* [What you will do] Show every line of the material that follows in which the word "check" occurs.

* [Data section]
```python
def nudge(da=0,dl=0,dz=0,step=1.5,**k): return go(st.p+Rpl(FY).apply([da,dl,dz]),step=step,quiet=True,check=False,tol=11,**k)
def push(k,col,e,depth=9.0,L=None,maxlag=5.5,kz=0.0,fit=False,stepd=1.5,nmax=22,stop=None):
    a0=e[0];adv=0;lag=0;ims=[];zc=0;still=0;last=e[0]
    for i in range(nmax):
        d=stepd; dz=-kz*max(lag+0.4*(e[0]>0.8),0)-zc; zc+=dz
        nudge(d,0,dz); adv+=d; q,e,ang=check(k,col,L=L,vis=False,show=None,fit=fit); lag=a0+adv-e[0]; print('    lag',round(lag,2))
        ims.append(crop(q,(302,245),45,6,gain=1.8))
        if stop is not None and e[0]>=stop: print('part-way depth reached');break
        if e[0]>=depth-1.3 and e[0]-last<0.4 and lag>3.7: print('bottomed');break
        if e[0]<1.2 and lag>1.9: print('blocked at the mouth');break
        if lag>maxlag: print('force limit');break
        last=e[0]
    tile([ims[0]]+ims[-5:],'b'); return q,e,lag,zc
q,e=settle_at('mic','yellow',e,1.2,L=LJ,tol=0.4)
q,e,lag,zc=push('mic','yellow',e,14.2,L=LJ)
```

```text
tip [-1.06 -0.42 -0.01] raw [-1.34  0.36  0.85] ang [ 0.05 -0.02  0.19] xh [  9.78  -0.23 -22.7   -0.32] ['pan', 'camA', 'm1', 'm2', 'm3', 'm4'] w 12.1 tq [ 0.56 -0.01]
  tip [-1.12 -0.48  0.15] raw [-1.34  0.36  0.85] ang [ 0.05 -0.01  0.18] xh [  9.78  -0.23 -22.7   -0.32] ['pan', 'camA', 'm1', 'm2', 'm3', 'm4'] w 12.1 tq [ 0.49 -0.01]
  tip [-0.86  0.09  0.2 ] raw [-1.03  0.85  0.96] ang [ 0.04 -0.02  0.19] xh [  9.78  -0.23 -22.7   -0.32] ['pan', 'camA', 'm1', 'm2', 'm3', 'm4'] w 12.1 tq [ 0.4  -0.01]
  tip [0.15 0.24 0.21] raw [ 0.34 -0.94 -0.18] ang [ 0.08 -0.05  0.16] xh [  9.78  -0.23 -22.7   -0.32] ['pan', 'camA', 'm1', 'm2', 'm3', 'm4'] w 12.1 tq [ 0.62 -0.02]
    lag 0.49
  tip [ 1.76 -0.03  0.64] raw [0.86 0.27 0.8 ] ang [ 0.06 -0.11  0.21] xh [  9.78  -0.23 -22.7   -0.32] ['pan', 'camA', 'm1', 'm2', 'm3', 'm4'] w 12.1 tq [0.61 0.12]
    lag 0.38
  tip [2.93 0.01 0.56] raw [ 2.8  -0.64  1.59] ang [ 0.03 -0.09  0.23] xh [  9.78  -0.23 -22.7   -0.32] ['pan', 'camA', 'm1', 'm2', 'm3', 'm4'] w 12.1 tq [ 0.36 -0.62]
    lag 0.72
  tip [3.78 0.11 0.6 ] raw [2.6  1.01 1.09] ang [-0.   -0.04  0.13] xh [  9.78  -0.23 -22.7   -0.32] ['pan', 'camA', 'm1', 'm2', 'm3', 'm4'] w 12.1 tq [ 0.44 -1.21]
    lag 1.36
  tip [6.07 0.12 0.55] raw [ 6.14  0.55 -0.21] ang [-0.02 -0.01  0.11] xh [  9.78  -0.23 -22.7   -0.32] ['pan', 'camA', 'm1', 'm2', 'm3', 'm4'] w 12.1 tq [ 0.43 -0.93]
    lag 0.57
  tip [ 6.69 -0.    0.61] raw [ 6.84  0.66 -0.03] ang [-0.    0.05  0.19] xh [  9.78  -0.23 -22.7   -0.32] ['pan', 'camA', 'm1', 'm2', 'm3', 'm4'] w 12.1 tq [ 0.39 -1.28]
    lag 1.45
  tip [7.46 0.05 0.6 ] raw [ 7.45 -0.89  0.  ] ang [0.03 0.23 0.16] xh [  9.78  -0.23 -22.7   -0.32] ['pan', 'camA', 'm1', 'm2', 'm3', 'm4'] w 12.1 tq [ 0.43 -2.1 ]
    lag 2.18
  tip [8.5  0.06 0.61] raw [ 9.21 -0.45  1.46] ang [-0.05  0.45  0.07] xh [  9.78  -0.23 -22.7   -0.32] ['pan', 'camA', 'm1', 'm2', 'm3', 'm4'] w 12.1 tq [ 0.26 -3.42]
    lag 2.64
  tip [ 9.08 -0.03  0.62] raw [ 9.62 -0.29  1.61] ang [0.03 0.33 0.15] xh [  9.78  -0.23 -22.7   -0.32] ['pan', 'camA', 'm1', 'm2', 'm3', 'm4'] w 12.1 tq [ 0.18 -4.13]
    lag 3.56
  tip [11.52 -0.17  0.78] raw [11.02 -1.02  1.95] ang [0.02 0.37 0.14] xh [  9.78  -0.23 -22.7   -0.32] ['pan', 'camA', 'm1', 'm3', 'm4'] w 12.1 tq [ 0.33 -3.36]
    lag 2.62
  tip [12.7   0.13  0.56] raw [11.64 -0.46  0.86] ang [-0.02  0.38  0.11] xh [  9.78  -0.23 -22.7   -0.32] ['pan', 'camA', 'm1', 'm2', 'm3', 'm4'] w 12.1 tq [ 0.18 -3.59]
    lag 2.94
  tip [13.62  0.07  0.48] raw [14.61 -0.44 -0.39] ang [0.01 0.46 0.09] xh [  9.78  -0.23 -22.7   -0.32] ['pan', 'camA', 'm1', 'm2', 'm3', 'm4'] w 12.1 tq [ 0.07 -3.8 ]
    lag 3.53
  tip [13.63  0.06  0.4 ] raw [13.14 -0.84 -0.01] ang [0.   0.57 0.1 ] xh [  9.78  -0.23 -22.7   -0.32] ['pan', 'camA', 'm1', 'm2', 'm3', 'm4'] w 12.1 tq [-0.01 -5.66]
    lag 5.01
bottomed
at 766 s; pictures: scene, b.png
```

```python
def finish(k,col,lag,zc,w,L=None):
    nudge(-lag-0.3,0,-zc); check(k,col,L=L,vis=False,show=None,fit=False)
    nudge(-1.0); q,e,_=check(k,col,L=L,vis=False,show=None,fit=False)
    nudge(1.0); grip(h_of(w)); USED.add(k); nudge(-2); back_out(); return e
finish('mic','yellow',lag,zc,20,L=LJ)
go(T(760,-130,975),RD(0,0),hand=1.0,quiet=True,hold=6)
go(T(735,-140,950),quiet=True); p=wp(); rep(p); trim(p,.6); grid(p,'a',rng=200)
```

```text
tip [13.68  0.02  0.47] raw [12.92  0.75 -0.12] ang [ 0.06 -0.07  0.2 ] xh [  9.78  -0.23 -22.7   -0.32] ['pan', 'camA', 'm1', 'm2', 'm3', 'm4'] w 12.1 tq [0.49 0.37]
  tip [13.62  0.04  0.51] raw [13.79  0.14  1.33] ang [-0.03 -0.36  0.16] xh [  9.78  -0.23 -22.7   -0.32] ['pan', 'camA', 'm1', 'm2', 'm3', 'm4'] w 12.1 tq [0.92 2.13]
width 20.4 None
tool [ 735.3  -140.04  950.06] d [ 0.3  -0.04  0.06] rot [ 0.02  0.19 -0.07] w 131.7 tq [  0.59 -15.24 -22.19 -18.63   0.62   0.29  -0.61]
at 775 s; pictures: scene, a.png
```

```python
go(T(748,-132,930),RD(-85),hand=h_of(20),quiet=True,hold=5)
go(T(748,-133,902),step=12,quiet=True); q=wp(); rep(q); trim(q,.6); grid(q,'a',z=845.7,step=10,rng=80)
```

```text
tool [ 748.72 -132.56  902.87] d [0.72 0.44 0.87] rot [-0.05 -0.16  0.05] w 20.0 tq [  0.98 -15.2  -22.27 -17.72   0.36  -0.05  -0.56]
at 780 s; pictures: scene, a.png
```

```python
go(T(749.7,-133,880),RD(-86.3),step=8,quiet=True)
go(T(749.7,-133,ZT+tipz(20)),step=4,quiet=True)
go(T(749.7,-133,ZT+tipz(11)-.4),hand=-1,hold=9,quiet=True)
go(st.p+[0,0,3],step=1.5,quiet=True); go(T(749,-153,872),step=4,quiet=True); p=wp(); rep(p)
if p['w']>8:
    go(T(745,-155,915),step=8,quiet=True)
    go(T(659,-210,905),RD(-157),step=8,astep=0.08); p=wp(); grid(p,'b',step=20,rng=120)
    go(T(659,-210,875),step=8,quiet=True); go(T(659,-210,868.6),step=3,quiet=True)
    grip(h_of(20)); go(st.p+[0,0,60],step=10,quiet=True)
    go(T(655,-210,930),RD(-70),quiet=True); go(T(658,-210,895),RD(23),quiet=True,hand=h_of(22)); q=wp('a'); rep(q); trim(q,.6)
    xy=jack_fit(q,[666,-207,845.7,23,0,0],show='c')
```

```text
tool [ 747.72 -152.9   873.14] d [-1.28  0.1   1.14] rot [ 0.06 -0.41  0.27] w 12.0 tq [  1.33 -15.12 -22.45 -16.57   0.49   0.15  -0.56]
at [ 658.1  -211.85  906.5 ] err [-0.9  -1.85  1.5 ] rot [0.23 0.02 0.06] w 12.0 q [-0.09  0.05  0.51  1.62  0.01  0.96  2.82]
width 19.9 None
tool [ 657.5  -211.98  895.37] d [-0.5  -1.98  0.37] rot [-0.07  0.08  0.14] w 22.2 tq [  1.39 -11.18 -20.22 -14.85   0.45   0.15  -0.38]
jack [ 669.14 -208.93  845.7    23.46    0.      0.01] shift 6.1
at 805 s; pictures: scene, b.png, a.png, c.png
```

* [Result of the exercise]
def nudge(da=0,dl=0,dz=0,step=1.5,**k): return go(st.p+Rpl(FY).apply([da,dl,dz]),step=step,quiet=True,check=False,tol=11,**k)
        nudge(d,0,dz); adv+=d; q,e,ang=check(k,col,L=L,vis=False,show=None,fit=fit); lag=a0+adv-e[0]; print('    lag',round(lag,2))
    nudge(-lag-0.3,0,-zc); check(k,col,L=L,vis=False,show=None,fit=False)
    nudge(-1.0); q,e,_=check(k,col,L=L,vis=False,show=None,fit=False)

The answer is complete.